A new state-of-the-art diagnostic method - real-time Reverse Transcriptase Polymerase Chain Reaction (rRT-PCR) - has been introduced into the Global Polio Laboratory Network (GPLN). The introduction of rRT-PCR offers several key programmatic advantages to global poliovirus surveillance by:

  1. permitting rapid and reliable identification of poliovirus isolates
  2. reducing personnel hands-on time for poliovirus identification
  3. providing data output in a computerized format
  4. minimizing the risk of sample contamination that accompany conventional PCR
  5. leading to development of new screening assays for vaccine-derived polioviruses (VDPVs)
  6. enabling routine use of PCR reagents capable of detecting specific wild poliovirus genotypes
  7. setting the stage for direct poliovirus detection by biochemical amplification methods
  8. opening the way for widespread use of rRT-PCR in surveillance for other vaccine-preventable diseases.

The basic PCR setup consists of two short synthetic single-stranded DNA “primers” that bind to target sequences in an RNA (or DNA) “template”. PCR assays are run as a series of programmed thermal cycles (usually 2–3 minutes/cycle) that are repeated 25–40 times:

  1. “denaturation” at high temperature (usually 95ºC) to disrupt the base-pairing of the double-stranded template and separate the strands
  2. “annealing” at lower temperatures (in the range of 44ºC–50ºC) to permit the primers to base-pair with the templates
  3. “primer extension” at elevated temperatures (in the range of 60ºC– 65ºC), whereby a complementary copy of the template is made by extension of the primer by a thermostable DNA polymerase.

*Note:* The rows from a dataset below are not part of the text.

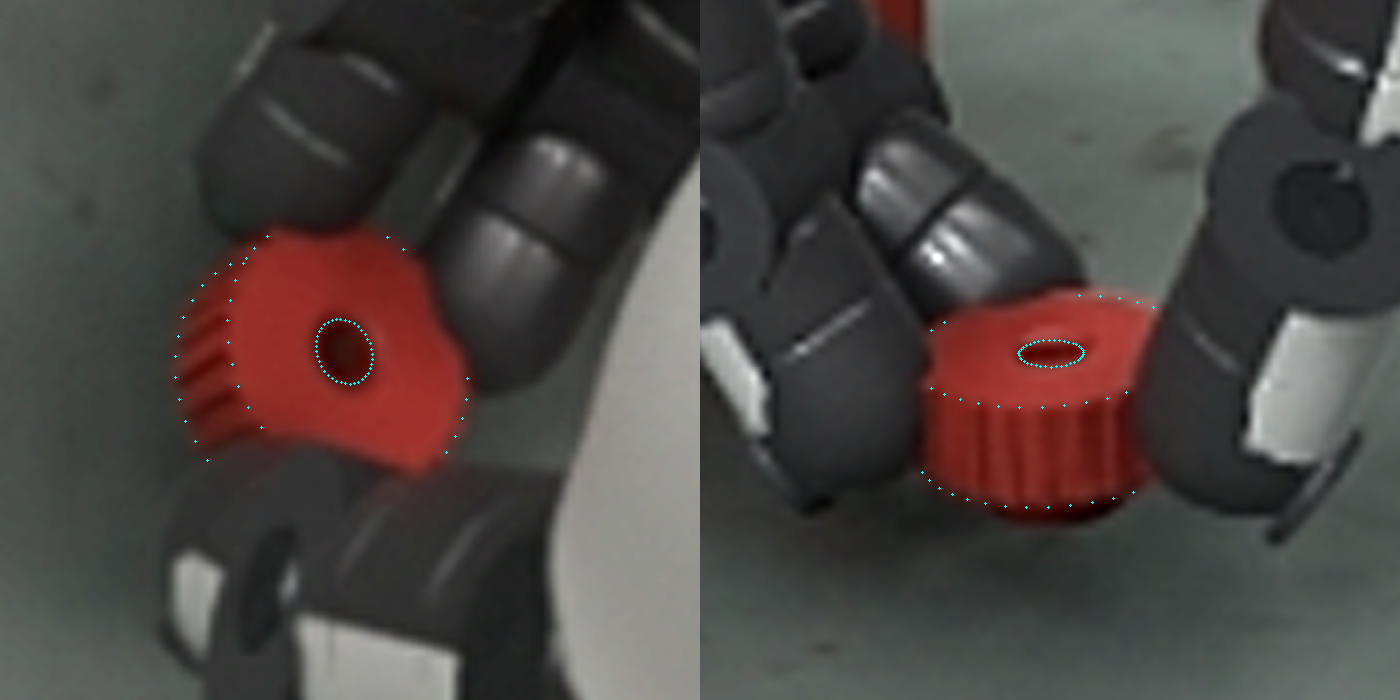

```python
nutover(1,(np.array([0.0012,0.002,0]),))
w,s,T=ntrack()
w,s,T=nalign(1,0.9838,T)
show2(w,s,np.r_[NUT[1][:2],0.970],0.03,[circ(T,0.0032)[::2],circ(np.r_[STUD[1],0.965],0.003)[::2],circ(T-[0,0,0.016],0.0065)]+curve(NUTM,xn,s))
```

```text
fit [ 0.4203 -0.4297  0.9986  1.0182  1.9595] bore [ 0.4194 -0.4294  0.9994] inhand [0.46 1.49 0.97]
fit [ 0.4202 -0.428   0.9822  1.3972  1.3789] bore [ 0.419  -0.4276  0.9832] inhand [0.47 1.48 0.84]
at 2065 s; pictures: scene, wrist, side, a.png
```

The two primers target complementary strands of the double-stranded DNA template, and at each cycle the number of DNA PCR amplification products (“amplicons”) effectively doubles. The chain lengths of the amplicons are determined by the spacing of the primer binding sites along the templates. Specificities of primer binding are determined by the strength of the base pairs formed between the primers and the nucleic acid templates, and primers can be designed to target any genomic interval. Thus, by a rapid in vitro reaction mimicking natural DNA replication, large amounts of DNA copies can be amplified from minute quantities (as little as one molecule) of original template nucleic acid. When the template is RNA, an initial primer extension step is performed by reverse transcriptase (RT) which makes a DNA copy of the RNA sequence. The basic conventional RT-PCR assay described above has been widely used with high proficiency within the GPLN to identify poliovirus isolates. Primer pairs have been prepared with varying specificities: panEntero (identifies all enteroviruses); panPolio (identifies all polioviruses); SeroPV1, SeroPV2, and SeroPV3 (identifies polioviruses by serotype); and Sab1, Sab2, Sab3 (identifies Sabin strains). Specific amplicons from each primer pair set had different chain lengths, and could easily be separated by gel electrophoresis and visualized.

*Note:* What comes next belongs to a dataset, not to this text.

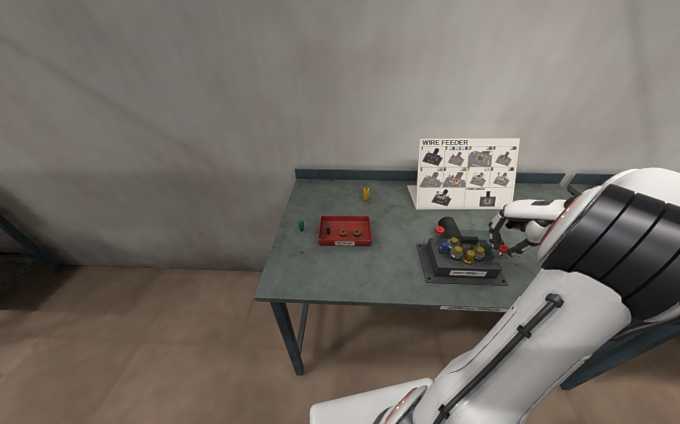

The original conventional RT-PCR assays to the “real-time” format, whereby the PCR reaction is continuously monitored by special thermal cycling instruments equipped with multichannel fluorescence detectors. In the RT-PCR format, a specific “probe” is included in the reaction, along with the primers. The probe is another short synthetic DNA chain that can form specific stable base pairs with the amplicon. The target sequences on the template for the probe are flanked by the target sequences for the “forward” and “reverse” primers. The probe contains a chemical “fluorophore” (fluoresces when excited by input light) at one (5’) end and a chemical “quencher” (absorbs [“quenches”] the fluorescent light from the fluorophore) at the opposite (3’) end. In rRT-PCR, extension from the primer of the DNA copy along the template causes displacement of the probe from the template and probe degradation. Probe degradation causes the fluorophore and quencher to separate (“uncouple”), so that the fluorescent light emitted by the fluorophore is no longer quenched. At each rRT-PCR cycle, the amount of fluorescent light emitted effectively doubles until the reaction reaches a plateau.

The rRT-PCR format has been field-tested in four GPLN laboratories (CDC-Atlanta, NIH-Islamabad, ERC-Mumbai, NICD Johannesburg) and is poised for wider application within the GPLN.